SCIE press release
End of life care - three new videos on Social Care TV
19 November 2012
Hazell Worrall, Amberleigh House, Liverpool on Social Care TV
It's nice for them to come back and think that we still remember them and they're not just gone and forgotten, because they'll never be forgotten.
Every year, residents, relatives and staff at a care home in Liverpool have a memorial service to remember the personalities and contributions of those who have died in the past year. They finish by releasing balloons to float into the sky.
This is just one scene from one of the three new films on End of Life Care on Social Care TV. The films, commissioned by the Social Care Institute for Excellence (SCIE), look at various aspects of care at the end of life.
The three films are:
- Bereavement in care settings - support for staff members
- Personalisation and End of life care
- Coordination of care
The films show how using good practice and quality standards can help staff to continually improve the service they provide. This includes effective joint working between social care and health professionals.
SCIE's Chief Executive Andrea Sutcliffe says:
End of life care is about strategy but it is also about balloons. These films show how you need strong planning because the coordination of end of life care is complex and, with so many people who could be involved, it is a challenging issue to get right. But, the scene where the balloons float up to the sky poignantly brings home how little things can add up to make a huge difference. These films show good practice examples of how managers and staff are providing skilled and respectful responses to End of Life Care challenges. The impact can be significant - one family member speaks of staff as her 'friends forever', a memorable testament to the care and support her parents and family received.
Supporting staff in care homes
This film focuses on how residential homes can support staff affected by bereavement.. Elizabeth Mumford, manager at Amberleigh House, says it is important to go over what has happened and to explore how someone feels about it. After a resident dies, the team meets to give the staff a chance to talk about their feelings; to look at how staff are coping following bereavement and suggest improvements for handling these challenging events in the future. Staff feel valued and are also provided with one-to-one support, which helps them to do an even better job in the future.
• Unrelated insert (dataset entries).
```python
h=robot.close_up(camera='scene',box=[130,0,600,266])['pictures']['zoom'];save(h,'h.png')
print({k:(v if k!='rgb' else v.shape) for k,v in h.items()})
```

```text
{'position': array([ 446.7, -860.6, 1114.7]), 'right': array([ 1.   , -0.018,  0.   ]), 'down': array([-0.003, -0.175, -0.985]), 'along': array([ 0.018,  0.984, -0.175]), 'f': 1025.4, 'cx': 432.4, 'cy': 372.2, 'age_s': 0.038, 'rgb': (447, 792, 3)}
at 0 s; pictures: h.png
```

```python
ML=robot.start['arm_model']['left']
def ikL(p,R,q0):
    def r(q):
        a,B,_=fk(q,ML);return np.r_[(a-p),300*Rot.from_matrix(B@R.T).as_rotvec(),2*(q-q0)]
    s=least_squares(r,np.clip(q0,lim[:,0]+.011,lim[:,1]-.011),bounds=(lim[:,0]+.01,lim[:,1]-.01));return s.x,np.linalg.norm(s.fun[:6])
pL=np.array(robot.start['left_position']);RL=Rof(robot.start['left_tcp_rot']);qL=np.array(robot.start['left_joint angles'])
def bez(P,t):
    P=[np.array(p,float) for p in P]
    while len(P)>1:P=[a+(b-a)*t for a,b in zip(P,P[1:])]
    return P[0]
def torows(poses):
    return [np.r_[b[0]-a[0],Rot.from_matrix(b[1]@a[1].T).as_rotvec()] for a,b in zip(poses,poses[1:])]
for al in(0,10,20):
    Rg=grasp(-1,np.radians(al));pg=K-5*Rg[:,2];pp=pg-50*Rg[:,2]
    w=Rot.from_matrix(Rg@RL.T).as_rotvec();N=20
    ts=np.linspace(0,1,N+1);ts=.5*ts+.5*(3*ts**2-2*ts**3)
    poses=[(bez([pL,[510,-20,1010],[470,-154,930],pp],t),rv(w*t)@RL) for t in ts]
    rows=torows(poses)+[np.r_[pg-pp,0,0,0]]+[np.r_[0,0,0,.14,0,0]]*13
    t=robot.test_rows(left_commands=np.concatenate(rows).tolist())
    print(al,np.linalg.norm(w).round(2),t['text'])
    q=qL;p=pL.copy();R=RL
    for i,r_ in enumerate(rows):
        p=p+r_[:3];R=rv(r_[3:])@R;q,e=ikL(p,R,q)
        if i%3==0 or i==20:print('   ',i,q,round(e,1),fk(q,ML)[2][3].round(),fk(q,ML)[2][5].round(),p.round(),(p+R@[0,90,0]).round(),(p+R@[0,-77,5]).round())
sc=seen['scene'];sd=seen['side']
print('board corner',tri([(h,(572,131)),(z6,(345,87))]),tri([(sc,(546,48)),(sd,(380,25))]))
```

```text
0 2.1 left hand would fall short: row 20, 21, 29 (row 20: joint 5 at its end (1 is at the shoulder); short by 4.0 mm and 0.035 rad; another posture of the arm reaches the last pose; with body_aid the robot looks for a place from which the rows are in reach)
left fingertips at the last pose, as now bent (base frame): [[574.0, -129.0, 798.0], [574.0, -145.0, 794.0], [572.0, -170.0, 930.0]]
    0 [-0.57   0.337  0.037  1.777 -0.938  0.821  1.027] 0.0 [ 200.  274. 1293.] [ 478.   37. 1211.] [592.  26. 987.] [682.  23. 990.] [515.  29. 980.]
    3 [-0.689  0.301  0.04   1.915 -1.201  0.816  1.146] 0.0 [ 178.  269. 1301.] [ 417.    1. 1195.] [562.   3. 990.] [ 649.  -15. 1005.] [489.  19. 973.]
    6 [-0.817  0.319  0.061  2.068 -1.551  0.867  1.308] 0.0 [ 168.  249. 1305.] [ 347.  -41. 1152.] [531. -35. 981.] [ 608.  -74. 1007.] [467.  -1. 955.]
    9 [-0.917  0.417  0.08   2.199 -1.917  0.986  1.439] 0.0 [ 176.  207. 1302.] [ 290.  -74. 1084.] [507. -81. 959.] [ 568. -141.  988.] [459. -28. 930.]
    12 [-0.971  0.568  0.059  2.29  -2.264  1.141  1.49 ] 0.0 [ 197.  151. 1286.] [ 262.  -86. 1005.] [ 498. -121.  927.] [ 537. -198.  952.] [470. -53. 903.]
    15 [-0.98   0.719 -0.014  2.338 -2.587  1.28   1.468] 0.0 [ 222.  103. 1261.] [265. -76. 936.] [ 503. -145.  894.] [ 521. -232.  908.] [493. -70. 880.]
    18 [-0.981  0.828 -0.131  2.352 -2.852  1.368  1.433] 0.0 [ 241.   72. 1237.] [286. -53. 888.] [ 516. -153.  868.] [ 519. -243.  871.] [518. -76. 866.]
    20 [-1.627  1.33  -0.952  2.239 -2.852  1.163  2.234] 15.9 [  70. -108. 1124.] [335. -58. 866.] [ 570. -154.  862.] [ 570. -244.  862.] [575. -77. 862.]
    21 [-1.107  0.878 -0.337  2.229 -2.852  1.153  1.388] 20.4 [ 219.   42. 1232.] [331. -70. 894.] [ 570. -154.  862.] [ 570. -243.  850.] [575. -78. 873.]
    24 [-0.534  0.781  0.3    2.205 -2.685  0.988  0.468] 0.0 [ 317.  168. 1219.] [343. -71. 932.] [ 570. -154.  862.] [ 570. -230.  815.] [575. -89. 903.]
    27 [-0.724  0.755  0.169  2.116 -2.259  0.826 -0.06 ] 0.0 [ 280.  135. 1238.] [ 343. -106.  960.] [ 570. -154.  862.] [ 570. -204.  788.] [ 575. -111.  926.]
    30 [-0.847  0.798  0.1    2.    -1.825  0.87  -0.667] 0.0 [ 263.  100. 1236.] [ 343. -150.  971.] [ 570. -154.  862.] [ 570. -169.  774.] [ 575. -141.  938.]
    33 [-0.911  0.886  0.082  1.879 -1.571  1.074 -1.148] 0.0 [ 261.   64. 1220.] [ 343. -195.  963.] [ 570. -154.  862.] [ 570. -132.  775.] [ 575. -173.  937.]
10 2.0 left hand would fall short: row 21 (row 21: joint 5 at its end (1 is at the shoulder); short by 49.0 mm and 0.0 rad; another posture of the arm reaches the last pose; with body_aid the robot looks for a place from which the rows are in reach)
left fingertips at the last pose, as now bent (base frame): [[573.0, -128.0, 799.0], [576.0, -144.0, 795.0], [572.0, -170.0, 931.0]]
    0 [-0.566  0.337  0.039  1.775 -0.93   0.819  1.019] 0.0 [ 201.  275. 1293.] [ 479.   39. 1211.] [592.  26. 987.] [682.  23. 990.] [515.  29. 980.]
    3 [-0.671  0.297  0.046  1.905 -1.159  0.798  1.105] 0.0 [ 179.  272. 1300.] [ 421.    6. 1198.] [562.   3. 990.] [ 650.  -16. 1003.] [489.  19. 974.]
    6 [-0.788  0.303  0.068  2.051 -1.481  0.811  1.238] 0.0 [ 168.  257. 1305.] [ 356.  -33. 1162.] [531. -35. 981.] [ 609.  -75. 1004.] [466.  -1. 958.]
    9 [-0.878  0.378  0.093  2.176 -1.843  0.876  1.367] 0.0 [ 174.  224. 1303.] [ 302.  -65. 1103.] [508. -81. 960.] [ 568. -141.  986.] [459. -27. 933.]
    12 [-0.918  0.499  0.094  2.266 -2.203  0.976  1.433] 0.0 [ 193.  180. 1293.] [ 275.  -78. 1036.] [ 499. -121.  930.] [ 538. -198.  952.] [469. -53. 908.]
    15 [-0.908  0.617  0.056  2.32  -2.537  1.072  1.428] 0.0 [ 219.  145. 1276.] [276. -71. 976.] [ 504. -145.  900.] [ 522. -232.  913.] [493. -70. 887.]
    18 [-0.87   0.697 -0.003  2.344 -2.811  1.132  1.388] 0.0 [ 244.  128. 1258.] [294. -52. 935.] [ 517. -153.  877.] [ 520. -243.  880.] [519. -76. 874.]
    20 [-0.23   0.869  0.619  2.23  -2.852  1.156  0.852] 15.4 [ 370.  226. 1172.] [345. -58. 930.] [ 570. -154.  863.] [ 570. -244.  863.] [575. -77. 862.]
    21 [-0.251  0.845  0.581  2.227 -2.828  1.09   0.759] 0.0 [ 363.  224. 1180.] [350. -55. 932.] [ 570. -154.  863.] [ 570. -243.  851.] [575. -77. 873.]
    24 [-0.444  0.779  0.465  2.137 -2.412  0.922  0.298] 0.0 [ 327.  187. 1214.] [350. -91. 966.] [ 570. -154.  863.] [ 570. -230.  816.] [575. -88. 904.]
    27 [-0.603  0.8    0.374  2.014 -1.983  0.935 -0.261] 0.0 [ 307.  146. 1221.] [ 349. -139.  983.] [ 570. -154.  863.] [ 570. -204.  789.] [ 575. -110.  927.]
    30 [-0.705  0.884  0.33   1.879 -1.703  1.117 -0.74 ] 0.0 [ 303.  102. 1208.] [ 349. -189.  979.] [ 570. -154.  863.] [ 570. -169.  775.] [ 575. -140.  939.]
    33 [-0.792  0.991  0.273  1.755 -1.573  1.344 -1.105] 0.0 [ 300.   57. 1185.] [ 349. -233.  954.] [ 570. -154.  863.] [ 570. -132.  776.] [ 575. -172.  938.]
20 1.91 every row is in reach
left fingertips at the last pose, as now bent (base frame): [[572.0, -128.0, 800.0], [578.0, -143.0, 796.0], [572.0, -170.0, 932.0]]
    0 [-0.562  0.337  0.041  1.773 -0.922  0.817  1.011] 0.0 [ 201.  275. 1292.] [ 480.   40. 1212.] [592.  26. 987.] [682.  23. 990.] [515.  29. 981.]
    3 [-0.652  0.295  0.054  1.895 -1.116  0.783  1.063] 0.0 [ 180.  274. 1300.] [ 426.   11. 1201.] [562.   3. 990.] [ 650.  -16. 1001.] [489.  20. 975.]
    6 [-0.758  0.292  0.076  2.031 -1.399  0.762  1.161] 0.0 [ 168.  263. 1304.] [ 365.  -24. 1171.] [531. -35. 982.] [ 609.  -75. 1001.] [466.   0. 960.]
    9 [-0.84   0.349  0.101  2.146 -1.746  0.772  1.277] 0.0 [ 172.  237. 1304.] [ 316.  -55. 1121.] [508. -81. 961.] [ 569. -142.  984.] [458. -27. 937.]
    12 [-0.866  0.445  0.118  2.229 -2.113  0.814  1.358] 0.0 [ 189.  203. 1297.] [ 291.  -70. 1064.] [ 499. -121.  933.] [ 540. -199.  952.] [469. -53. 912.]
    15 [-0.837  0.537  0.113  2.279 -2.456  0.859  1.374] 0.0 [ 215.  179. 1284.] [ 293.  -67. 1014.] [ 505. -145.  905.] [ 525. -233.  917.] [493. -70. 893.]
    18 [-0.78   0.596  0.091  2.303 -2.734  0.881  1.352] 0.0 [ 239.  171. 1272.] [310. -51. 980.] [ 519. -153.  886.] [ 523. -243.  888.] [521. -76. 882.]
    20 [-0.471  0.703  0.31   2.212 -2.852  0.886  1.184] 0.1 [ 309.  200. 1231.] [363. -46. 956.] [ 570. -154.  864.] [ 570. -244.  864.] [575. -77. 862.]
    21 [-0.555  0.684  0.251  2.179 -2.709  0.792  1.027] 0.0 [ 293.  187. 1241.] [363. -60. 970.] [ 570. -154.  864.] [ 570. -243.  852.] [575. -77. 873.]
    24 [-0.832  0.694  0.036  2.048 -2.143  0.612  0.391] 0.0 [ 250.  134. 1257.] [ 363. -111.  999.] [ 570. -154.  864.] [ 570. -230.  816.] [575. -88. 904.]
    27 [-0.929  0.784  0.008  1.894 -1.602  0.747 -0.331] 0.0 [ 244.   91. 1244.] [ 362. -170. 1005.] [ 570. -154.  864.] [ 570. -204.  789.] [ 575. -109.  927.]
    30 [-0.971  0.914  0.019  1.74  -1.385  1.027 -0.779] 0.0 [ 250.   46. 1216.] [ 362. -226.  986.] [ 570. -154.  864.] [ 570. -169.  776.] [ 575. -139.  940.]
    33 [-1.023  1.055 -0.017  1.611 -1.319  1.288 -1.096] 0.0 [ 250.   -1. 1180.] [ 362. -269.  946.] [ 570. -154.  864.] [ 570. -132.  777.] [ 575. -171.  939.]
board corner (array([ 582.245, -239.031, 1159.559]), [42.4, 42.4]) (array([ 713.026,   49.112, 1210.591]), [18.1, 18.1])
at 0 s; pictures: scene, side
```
Personalisation - involve the person
This film looks at the Living Well scheme in Stockport, which captures the preferences, likes and dislikes that someone has in their "plan". One resident, called Ellen, has staff who attend to the small things that make her happy, for instance, doing her hair up in a bobble. Ellen has a one page profile, which includes a list of all the things that help to make her life as enjoyable as it can be. The film also looks at a younger person, Robert, who is 35 and lives in Hull. He has a life-limiting condition. Robert has a "good day / bad day" plan and his family is fully involved in planning and sharing his care. Again, his one-page summary can be used quickly and easily in both social care and health settings to make sure that Robert gets the things that are important for his quality of life.
Coordination of care
This film looks at the importance of coordination in End of Life Care. End of life care often involves a number of health and social care services and if these fail to work together successfully, the result is likely to be an unsatisfactory standard of care and unnecessary distress for the person and their family. This film looks at an innovative pilot scheme run by the South of Tyne and Wear Palliative Care Coordinating Centre from Marie Curie's Newcastle Hospice. The Centre offers a "one-stop shop" coordinated care package. It keeps everyone involved in someone's care, fully informed of a person's changing health and social care needs. It is also helpful for those who do not have families to support them. So far the results of the scheme are promising and there are plans to extend it to other parts of the country.